Über zivilisatorische Meilensteine

Hurra! ruft Afrika

Mit zehn Cent pro Becher Funkhaus-Automatenkaffee kann man Unternehmen fördern, die zu Kaffeebauern weniger niederträchtig sind, als politische Wahlwerbung im Herzen Europas mitunter sein darf. Wie kann das sein?

"Nazianalratswahlen". Mein Schreibprogramm gibt vor, dieses Wort zu kennen. Mir persönlich gefiele "Nationalratz" besser. Das Schreibprogramm lässt jedoch nicht mit sich reden. Es akzeptiert zwar auch den Nationalratz, aber der Nazianalrat ist ihm entschieden lieber. Mir ist das zu ordinär. Ich schau' auch fast keine Plakatwerbungen mehr an.

Tochter H. interessierte sich kürzlich: "Wie heißt noch einmal der blöde Mann, der immer so 'Tscho-tscho-tscho’ sagt?" Mir fielen gleich wieder die Wahlplakate ein. (Es ist gut, es ist wichtig, dass manche Dinge sich nicht verändern. Das zum Deppert sein unabdingbare Reptiliengehirn des Menschen würde sonst verkümmern. Es gehört gefüttert. Es wird gefüttert.)

Ich war einmal zwölf und ich war einmal dreizehn, da waren die Schlimmen die Coolen, und die Schlimmen liebäugelten mit nationalsozialistischem, faschistischem, rassistischem, ausländerfeindlichem Gedankengut.
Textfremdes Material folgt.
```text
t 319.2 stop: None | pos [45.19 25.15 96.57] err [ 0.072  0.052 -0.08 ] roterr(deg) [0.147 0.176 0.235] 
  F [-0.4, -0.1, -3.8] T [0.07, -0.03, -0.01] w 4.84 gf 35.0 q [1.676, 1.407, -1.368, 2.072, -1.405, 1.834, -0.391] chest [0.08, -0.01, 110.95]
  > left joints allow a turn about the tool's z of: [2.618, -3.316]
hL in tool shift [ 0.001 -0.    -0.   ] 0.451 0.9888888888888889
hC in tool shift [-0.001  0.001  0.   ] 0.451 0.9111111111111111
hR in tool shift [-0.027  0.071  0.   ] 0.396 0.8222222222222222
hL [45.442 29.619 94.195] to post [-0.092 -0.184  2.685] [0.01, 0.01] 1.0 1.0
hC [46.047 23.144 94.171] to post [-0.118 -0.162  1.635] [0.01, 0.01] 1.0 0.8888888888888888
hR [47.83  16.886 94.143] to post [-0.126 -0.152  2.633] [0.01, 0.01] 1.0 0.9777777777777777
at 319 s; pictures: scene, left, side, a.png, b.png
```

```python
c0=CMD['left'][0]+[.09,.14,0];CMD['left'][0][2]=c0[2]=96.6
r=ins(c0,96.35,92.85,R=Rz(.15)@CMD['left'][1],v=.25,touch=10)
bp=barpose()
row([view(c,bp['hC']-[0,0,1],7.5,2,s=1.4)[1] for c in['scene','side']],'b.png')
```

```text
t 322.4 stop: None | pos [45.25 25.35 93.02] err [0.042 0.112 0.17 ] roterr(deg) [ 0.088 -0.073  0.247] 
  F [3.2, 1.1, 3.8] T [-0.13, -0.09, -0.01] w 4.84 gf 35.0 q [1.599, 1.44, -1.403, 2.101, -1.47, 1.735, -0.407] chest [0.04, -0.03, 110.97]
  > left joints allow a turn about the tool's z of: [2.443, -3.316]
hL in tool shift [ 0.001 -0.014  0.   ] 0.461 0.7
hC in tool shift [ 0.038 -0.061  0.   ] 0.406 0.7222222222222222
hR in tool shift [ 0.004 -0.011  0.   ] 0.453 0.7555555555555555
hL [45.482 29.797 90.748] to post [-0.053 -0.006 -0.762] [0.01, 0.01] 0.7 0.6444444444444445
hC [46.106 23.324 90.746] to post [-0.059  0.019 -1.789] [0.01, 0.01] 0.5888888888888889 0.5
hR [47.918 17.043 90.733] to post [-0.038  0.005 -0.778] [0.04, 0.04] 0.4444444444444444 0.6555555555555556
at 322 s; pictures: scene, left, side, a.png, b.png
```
Die anderen von der Sozialistischen Jugend waren so komisch gut angezogen und trotzdem völlig schmuddelig, sprachen in ganzen Sätzen und wirkten also unerhört gebildet. Ich hatte mit zwölf und ich hatte mit dreizehn eher Freunde aus der ersteren Neigungsgruppe. Das war immer aufregend. Sachen kaputtmachen. Auf irgendwen hinschimpfen. Alle Ausländer hassen.

Mit vierzehn war der Spuk vorbei. Ich hatte M. kennen gelernt, er wurde mein bester Freund, und wir flötzten reifen Damen die Hüte von den Köpfchen. Flötzen ist ein Ausdruck, den ich nur in Wien gehört habe, er ist degoutant und meint das druckvolle Blasen eines im besten Falle harten kleinen Gegenstands durch ein aufgrund seiner Dicke und Länge dazu geeignetes Rohr. Schlimm war ich nun selbst, und es tat gut, die violett-weißen Häupter leuchten zu sehen.

Irgendwann endet auch des dümmsten Zeitgenossen Dummheit. Die meine hat sich weitgehend verflüchtigt, ich bin heute voll der Weisheit und des Edelmuts, ich hasse kaum noch und ich flötze viel weniger. Dennoch ist die Aussage von "irgendwann" bis "Dummheit" eine Falschaussage. Desgleichen wäre es falsch zu behaupten, allfällig verbliebene Dummheit verhindere einen sozialen Aufstieg bis in die hohe Politik! Mit Dummheit meine ich übrigens die Eigenschaft, ein Arschloch zu sein.

Tochter H. hatte einige Tage vor oben erwähnten Frage an ihre Mutter im Fernsehen Adolf Hitler sprechen gesehen.

Ein über alle Ufer tretendes Hurra überschwemmt - by the way - zurzeit den vierten Bezirk und Afrika. Im Funkhaus haben wir jetzt einen neuen Kaffeeautomaten. Man kann wählen zwischen Fair-Trade-Kaffeepulver mit warmem Wasser einerseits und frisch gemahlenem, mit heißem Wasser zubereitetem, aber unfair gehandeltem Kaffee andererseits. Letzterer ist dafür um zehn Cent billiger.

Der anständige Kaffeetrinker steht vor einer schwierigen Entscheidung. Wie so oft, seit es Fair Trade gibt. Ich frage Kollegin K., was sie von unserem Neuzugang hält. Sie meint, dass man immerhin an Fair Trade erinnert wird. Ich füge hinzu: Dass es teuer ist und scheiße schmeckt.

Der anständige Kaffeetrinker tut einen klaren Schritt zur Seite. Das Fundament des redlichen Agierens, angeätzt und aufgeweicht durch die rasant vertrocknenden Ozeane der Lohnarbeit, wird zu Pulver aus Dritte-Welt-Kaffee.

Hurra! ruft jetzt Afrika.

Ich entgegne: Sehr hurra. Dann drücke ich auf "Fair Trade Cappuccino" und blicke traurig, aber gelangweilt drein. "In Wien gibt es so viel Prozent mehr oder minder bekennende AusländerfeindInnen, RassistInnen und so fort, wie der Fair-Trade-Cappuccino teurer ist als der bessere Kaffee", denke ich und trage den Becher Fairness zum Lokus.